Sorting array or AssocArrays by value.

Frits van Bommel fvbommel at REMwOVExCAPSs.nl
Sun May 4 07:18:57 PDT 2008


Me Here wrote:
> Problem: That works fine if the values in the origianl array are unique.
> But in this case thay are not. This is frequency information. 
> The index to the array is numeric value of words in a file. 
> The values are counts of the occurance of that value in the file,

Try putting them in an array of structs with overloaded opCmp, and then 
sorting that.

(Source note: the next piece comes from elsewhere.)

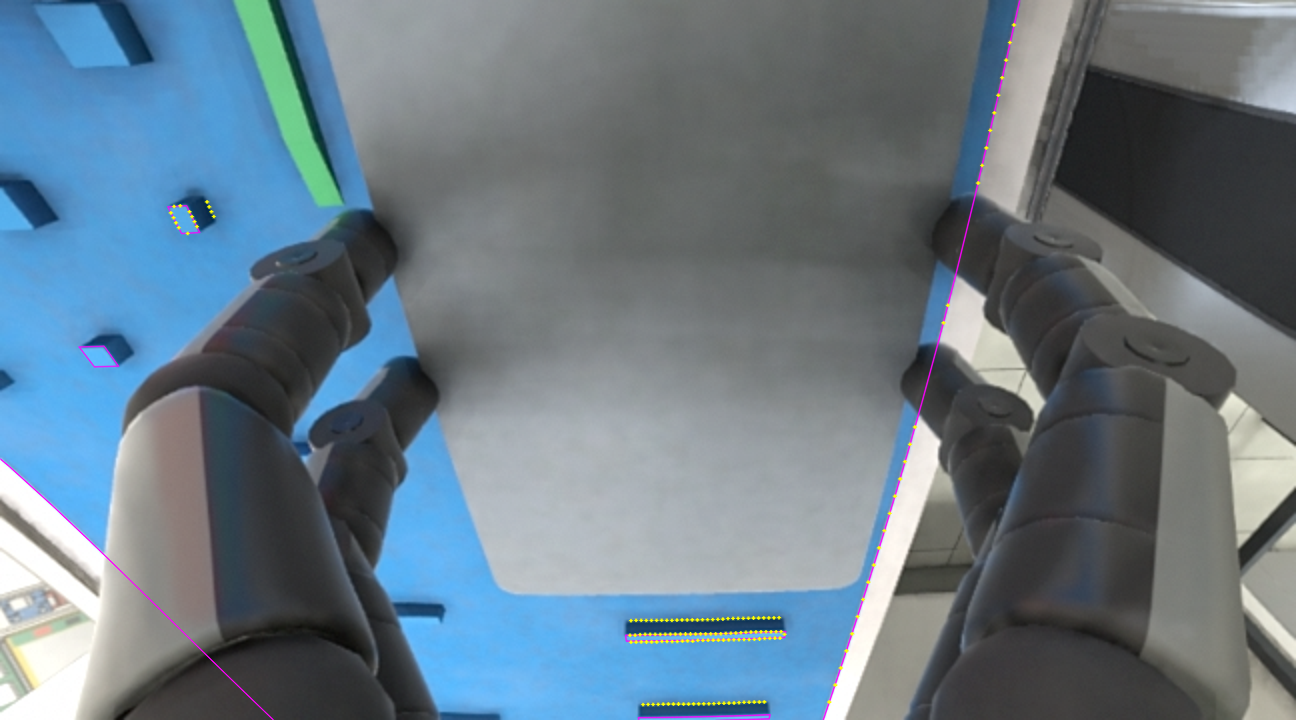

For example:
-----
module test;

import tango.io.Stdout;
import tango.text.convert.Format;

struct Pair {
     int a, b;

     int opCmp(Pair* other) {
         if (a != other.a)
             return typeid(typeof(a)).compare(&a, &other.a);
         return typeid(typeof(b)).compare(&b, &other.b);
     }

     char[] toString() {
         return Format("{}:{}", a, b);
     }
}

void main() {
     int[int] aa = [43: 2, 42: 12, 10: 3, 100: 1000, 101: 200, 7: 3];
     Stdout(aa).newline;

     auto arr = new Pair[aa.length];
     size_t i = 0;
     foreach (key, val ; aa)
         arr[i++] = Pair(val, key);

     arr.sort;

     Stdout(arr).newline;
}
-----
output:
=====
{ 100=>1000, 101=>200, 7=>3, 10=>3, 42=>12, 43=>2 }
[ 2:43, 3:7, 3:10, 12:42, 200:101, 1000:100 ]
=====

Notes:
* Tango is only used for formatting and could easily be replaced by 
appropriate Phobos routines.
* I used typeid().compare because simple subtraction might overflow for 
integer data >= int.sizeof.
* You may want to use an unsigned type for the frequency. Just change 
the types of the AA and the Pair member data. Optionally, template Pair 
on the types if you need to do this for multiple data types.